地区活動もやっと慣れて訪問するお客さんも少しだけ増えた頃、事件がおきました。
その日はとても暖かい小春日和の日でした。
『今日も頑張るぞ』といきこんで地区へ向かいました。
私のいっている地区は都心中心部に近い所で、高級住宅が並んでいる割にはのどかな雰囲気の所です。
いつもの場所に車をとめ、いつものルートをテクテクと歩いてた。
気分良く歩いていたが背後に異様な圧迫感を感じ、ふと振り返った。
一台の白い車でした。
『あっどかなきゃ』
ドアに会社のマークがはいっていた様なので営業車だったでしょう。
歩行者側を歩いてたんですが割合い細い道だったのでさらに道のふちへとよっった。
充分車が通れるスペースの筈なのに通過しない。
『おかしいなぁ、歩行者の私を抜かずにのろのろと・・・』
まるで私をつけているかの様です。
暫くしてふと私の横にその車が並び視線を感じたのでチラッと運転席を覗いてみました。
『キャッ!!』
30〜40歳くらいの男性でした。
・・・下半身がなんか変です。とても書けません。
強いていうなら片手運転をしていました。
一瞬自分の目を疑いましたがこれは現実なんだと我に返りました。
ここで不審なリアクションをしてはいけないと思い少し小走りに前方を直視してひたすら歩き続けました。
ところが一定の距離を保ったまま付いてくるのです。
どの角をまがっても細い道に入っても・・・
しだいに横に並ぶように車を走らせるようになったので『ヤバイ』と思い一方通行を逆に全力疾走しました。
『何なのよ、何なのよぉぉぉぉ!』
どれだけ走ったでしょうか、気がつくと自分の車に乗り込み会社に向かってかなりの速度で走っていました。

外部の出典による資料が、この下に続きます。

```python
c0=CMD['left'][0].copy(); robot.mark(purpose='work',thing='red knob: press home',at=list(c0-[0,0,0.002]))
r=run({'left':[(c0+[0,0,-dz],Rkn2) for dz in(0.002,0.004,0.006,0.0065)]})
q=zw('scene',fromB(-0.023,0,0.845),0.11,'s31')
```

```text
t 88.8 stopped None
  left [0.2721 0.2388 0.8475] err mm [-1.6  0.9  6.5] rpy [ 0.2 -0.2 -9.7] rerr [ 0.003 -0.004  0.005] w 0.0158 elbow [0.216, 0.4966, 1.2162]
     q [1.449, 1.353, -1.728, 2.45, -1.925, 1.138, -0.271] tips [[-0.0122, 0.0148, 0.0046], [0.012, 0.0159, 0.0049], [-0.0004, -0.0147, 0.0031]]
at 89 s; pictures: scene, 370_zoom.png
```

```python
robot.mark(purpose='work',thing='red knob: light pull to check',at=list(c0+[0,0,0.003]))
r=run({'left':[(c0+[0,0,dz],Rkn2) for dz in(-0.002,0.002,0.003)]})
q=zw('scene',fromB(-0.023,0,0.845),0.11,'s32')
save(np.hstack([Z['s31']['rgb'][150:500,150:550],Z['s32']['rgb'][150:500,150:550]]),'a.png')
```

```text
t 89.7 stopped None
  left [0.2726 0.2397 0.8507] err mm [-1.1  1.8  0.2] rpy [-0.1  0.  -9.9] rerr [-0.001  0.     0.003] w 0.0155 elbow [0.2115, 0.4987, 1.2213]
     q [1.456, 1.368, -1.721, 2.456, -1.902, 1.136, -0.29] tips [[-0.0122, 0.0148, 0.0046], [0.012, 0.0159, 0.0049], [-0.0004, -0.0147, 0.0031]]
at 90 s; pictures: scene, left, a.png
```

10分ぐらいの出来事だったと思いますがとても長い時間に感じられました。
今でも彼の笑顔からこぼれる白い歯が忘れられません。
真っ昼間から変質者にであってしまうとは・・・
一体私をどうするつもりだったのだろう・・・
今思うとその人度胸あったと思います。
だって会社の営業車だったし。
その会社に電話したら下手するとその人の人生終わっちゃったのでは?
なんにせよとても恐い経験でした。
若い女性の人、注意してネ。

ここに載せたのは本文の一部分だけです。